A curse may be spoken into being, triggered by breath, by acknowledgment of its arrival. She doesn’t remember where she heard that superstition or whether she has confused it with a different one concerning ghosts. “At the side of my lord,” she whispers in a voice gone to sand and bone-dust, “there is a traitor. And I let her—let em—go with the admiral.”

Chapter Five

On the recreation deck there is a projected skybox, a generation or two behind, five if one compares it to the cutting-edge. Once Anoushka would have looked up into this, and up and up, marveling and breathless and thinking it must be a divine miracle: so far beyond her experiences, so impossibly unreal. Even the trees—mostly organic—would have rooted her to the spot, astonishing her with the luster of their fruits, the sheen of their leaves and the complex whorls of their bark. The false ones, fiberglass branches and alloy trunks, would have overwhelmed her too. Back then anything could have turned her mute with wonder. Now she grasps their specifications, their technicalities, and they are merely mundane.

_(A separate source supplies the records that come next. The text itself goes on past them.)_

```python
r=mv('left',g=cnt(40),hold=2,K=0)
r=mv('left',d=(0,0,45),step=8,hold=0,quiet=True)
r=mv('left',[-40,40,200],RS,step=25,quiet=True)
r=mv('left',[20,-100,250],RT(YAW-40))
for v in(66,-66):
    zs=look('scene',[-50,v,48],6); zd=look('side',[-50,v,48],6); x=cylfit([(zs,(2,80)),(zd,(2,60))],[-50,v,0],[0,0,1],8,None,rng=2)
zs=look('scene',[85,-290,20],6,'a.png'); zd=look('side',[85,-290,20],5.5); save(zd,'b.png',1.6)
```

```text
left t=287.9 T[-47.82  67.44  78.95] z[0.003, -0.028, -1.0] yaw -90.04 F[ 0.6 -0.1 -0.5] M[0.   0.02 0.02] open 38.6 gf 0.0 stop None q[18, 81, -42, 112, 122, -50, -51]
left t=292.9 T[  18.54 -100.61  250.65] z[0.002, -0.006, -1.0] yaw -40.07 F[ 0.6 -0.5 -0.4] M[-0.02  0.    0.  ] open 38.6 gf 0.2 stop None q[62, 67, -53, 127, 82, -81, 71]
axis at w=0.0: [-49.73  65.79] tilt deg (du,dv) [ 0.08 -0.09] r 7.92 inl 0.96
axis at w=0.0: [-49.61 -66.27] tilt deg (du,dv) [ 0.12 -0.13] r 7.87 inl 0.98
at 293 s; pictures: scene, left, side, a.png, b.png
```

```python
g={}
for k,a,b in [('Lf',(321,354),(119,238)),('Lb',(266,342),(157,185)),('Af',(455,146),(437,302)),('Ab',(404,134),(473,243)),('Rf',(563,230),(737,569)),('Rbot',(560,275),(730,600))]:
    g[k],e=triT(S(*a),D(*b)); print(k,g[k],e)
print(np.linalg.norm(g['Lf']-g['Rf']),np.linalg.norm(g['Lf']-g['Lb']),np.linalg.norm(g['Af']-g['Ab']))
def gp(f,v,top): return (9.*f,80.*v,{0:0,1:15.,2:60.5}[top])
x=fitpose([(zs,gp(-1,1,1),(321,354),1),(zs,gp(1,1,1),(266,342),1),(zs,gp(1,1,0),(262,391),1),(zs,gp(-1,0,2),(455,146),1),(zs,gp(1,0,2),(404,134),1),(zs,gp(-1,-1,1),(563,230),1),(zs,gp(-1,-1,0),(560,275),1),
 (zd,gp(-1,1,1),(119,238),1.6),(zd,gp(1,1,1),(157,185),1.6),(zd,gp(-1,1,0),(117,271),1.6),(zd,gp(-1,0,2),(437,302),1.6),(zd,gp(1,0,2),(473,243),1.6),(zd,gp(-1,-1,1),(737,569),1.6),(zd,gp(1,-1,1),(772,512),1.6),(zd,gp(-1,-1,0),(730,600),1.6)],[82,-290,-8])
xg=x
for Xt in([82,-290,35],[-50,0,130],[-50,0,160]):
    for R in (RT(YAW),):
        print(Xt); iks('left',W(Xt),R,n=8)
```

She finds the princess in a grove of fruit trees: lychees like tiny clenched hearts, jackfruits like green-yellow treasure boxes, and mangosteens in bruise-dark bunches. Savita’s attendants part and station themselves behind the princess, a phalanx. Two of them are security and have the birth privilege to be granted their own faces, even if neither is especially remarkable.

Anoushka approaches, holding Xuejiao’s leash slack and gleaming in her hand. “My apologies for keeping you waiting, Your Highness.”

“No apologies needed, Admiral. You have not only graced us with your presence; you also saved my mother’s life. A hero is to be accorded every courtesy.” Even so her expression is just slightly brittle.

The façade cracking. Anoushka doubts the princess has ever been made to wait like this in her life, save by her own mother. “Heroes are a fascinating concept. In some polities I’m hailed as one, while in others my name is cursed as a demon’s, synonymous with profanities. As an idea I find it quaint—but what do you think, princess? What’s your opinion on heroism?”

“When I was little, I wanted one of my own very much, I suppose. A hero. Doesn’t every child?”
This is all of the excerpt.